Central Bank of Barbados Governor, Cleviston Haynes.
Central Bank of Barbados Governor, Cleviston Haynes.
Photo by George Alleyne

A Caribbean company that originated in Barbados more than 100 years ago and grew to have a presence in many regional territories is being sold to a Canadian concern for just over half-a-billion dollars.

The sale for $536 million has been announced of the company that started in Barbados in 1849 as Barbados Mutual Life Assurance Society and moved on to open branches St. Vincent, Trinidad and Tobago, Grenada, St.
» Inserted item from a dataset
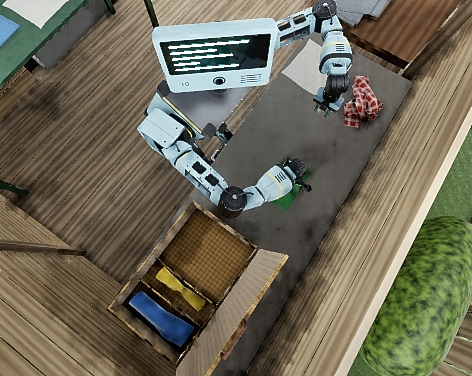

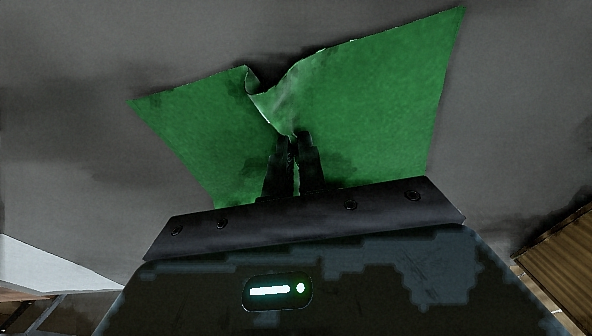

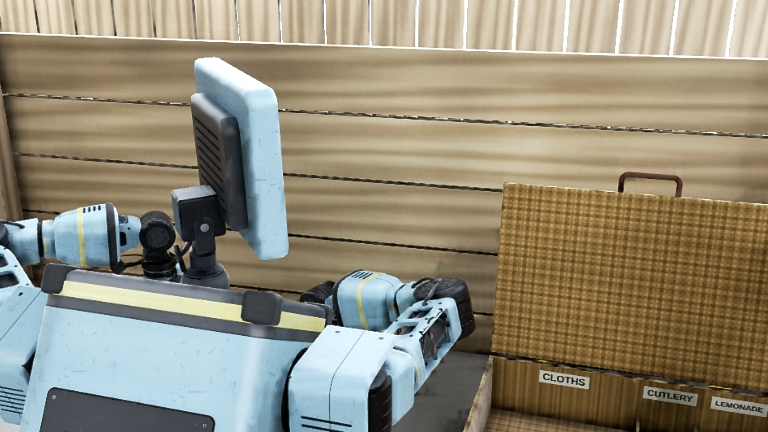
Kitts, Antigua, Montserrat, Jamaica and Guyana then transformed from single-line life insurance company to a financial services regional group and further expanding into the international financial services market.
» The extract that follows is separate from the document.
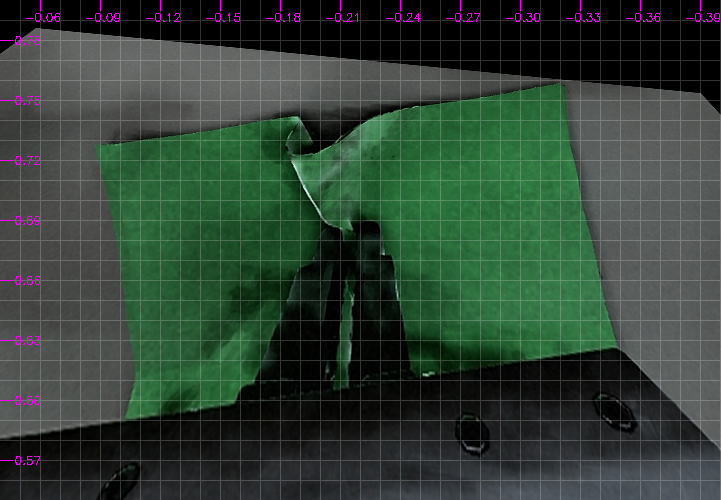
The buyer is Alignvest, a special purpose Canadian corporation that links financial asset managers, and the transaction is expected to close within the second quarter of next year.

There are no signs that there will be objections to the sale from the regulators in Bermuda, where Sagicor is now headquartered.
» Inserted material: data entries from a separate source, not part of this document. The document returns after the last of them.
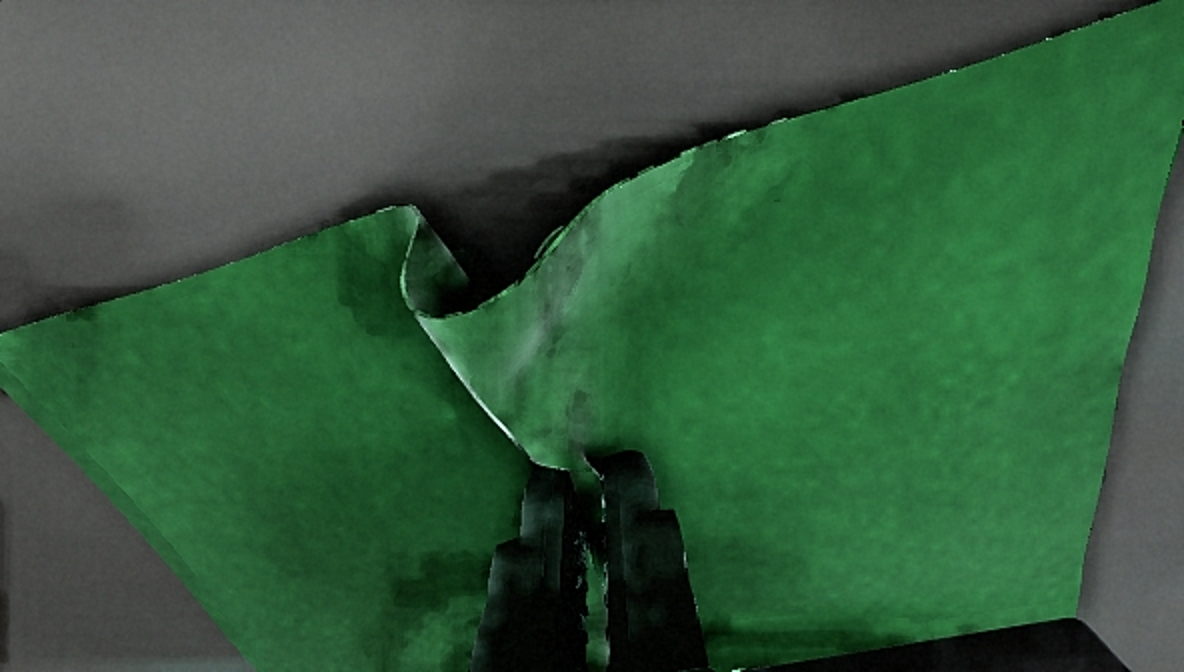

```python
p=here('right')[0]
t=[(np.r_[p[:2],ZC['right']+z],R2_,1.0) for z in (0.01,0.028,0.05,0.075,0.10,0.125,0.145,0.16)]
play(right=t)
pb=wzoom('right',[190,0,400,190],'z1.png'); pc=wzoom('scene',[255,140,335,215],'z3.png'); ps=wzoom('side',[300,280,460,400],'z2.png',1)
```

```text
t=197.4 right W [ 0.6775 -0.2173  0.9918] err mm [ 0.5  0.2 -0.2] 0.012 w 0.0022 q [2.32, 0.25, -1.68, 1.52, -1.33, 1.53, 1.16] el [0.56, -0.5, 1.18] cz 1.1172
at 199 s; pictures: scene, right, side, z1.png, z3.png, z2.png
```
In this arrangement Sagicor will continue to operate in its Caribbean and Latin American and US markets under the current name.

This acquisition carries a relation to the Scotiabank sell out in many territories as reported by Caribbean Life one week ago because prior to its agreement to be bought out by Alignvest, Sagicor had struck a 20-year insurance-distribution deal with Scotiabank in Jamaica and Trinidad and Tobago.

Though Barbadians see the sale as a lost of its prized conglomerate to a Canadian entity, the fact is that Sagicor stopped being a Barbados domiciled company since 2016 when management packed up its head office operations and left for Bermuda in response to the continuous financial credit rating downgrades that Barbados was enduring at the time under the previous government.

The company complained that because of the downgrades the island had lost its investment grade and this affected the firm’s ability to profitably trade internationally.

The irony is that Sagicor’s sale announced at the end of November comes at a time when Barbados has had its first international credit rating upgrade in 10 years and government just completed radically changing its tax structure, making the island compliant with international demands and probably more attractive to offshore businesses than other jurisdictions.

For this reason Central Bank of Barbados Governor, Cleviston Haynes, said of the change in ownership of the company, “I think this is perhaps a slightly unfortunate development.”

This sale of what was once a premier Barbados company comes mere months after another conglomerate, SOL Investments, with a reach over the Caribbean was sold to Canadians.

SOL Investments, that has a footprint spanning across the region is about to change hands, ceded controlling ownership to a Canadian concern for US$1.21 billion.

Though it will retain day-to-day administrative responsibility over 23 enterprises that it owned, SOL’s sale, which is pending Barbados regulatory confirmation, means that control of this Caribbean company goes to Canada-based Parkland Fuel Corp.

Built up by entrepreneur Barbadian Kyffin Simpson, SOL is now regarded as a regional fuel processing and supply and giant, touching almost all territories of the Caribbean.